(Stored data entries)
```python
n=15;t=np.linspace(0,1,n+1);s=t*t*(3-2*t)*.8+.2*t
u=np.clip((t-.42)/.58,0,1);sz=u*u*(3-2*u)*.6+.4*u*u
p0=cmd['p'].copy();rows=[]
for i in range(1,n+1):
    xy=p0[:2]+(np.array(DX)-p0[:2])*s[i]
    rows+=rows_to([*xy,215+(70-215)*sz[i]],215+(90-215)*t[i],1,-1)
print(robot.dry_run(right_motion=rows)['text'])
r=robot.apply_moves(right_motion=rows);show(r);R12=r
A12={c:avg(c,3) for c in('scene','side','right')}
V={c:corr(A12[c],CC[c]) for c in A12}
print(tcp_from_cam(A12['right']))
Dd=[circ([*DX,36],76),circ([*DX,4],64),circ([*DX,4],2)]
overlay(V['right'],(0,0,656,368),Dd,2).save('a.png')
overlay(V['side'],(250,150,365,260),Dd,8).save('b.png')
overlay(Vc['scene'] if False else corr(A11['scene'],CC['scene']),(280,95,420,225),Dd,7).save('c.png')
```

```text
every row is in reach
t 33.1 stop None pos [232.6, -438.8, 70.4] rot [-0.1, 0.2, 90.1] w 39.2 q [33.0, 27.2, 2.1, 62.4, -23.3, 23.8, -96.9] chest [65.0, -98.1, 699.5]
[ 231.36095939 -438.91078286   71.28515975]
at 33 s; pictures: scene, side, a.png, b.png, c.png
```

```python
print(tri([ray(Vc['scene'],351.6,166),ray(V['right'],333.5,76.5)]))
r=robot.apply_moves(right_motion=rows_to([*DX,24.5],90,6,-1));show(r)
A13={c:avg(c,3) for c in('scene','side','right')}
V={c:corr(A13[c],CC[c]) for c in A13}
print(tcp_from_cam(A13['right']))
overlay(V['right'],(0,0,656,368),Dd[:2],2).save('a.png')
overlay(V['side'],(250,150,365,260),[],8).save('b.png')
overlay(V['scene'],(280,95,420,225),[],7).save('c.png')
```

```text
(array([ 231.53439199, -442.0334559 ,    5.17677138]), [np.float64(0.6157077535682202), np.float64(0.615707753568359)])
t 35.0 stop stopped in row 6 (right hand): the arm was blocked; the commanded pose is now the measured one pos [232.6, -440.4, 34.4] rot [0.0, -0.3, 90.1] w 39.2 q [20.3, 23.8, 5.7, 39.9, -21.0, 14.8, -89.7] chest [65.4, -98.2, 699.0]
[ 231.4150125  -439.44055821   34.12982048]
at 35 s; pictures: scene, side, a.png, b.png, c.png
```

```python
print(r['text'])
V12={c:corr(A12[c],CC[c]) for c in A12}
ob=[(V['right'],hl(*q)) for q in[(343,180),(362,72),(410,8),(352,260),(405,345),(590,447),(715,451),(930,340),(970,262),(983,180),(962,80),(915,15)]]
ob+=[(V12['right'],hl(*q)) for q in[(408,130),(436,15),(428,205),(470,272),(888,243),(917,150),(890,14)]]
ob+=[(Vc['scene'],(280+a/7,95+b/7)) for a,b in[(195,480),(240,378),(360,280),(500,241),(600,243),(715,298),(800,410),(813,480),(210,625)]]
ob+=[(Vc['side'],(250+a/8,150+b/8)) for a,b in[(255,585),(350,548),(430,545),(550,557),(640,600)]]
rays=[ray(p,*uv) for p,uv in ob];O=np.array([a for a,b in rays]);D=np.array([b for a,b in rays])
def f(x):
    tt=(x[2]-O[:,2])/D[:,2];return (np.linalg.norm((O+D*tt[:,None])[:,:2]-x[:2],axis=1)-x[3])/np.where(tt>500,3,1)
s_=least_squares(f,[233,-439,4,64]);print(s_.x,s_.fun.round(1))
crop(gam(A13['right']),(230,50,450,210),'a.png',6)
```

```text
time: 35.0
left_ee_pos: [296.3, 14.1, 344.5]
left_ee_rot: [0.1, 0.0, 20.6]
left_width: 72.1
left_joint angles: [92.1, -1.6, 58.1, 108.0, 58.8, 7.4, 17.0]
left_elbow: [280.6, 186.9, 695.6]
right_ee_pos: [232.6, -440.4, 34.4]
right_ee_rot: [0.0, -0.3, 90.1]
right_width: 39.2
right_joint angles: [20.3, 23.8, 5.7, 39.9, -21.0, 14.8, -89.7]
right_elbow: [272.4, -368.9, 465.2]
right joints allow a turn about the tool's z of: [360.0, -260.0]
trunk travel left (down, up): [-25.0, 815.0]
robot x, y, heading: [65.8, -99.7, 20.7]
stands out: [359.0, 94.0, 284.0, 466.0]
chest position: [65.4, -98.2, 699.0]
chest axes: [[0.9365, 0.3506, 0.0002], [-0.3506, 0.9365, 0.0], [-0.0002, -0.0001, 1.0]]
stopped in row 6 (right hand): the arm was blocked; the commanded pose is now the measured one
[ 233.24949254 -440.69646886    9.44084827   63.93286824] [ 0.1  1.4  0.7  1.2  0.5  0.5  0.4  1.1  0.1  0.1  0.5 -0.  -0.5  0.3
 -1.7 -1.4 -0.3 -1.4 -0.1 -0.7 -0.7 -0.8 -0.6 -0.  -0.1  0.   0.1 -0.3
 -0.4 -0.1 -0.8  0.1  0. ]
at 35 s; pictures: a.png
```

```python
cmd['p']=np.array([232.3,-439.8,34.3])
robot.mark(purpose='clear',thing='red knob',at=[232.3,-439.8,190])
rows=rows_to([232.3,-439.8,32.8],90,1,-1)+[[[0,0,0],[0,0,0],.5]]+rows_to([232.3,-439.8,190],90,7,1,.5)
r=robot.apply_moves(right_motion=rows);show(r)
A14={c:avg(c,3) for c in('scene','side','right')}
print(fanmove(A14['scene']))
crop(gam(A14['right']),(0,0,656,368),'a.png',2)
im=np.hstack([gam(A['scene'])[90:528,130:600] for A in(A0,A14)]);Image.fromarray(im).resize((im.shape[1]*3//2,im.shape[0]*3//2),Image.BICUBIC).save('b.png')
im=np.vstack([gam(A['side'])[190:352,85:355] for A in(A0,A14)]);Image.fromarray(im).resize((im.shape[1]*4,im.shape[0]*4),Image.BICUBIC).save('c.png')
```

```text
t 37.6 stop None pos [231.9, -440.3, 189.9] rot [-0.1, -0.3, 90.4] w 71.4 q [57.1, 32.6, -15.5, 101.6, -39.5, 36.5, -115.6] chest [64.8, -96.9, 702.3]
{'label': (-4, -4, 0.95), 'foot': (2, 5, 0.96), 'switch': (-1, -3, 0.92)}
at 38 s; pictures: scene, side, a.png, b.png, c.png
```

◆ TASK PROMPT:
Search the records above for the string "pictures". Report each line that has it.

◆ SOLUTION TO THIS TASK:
at 33 s; pictures: scene, side, a.png, b.png, c.png
at 35 s; pictures: scene, side, a.png, b.png, c.png
at 35 s; pictures: a.png
at 38 s; pictures: scene, side, a.png, b.png, c.png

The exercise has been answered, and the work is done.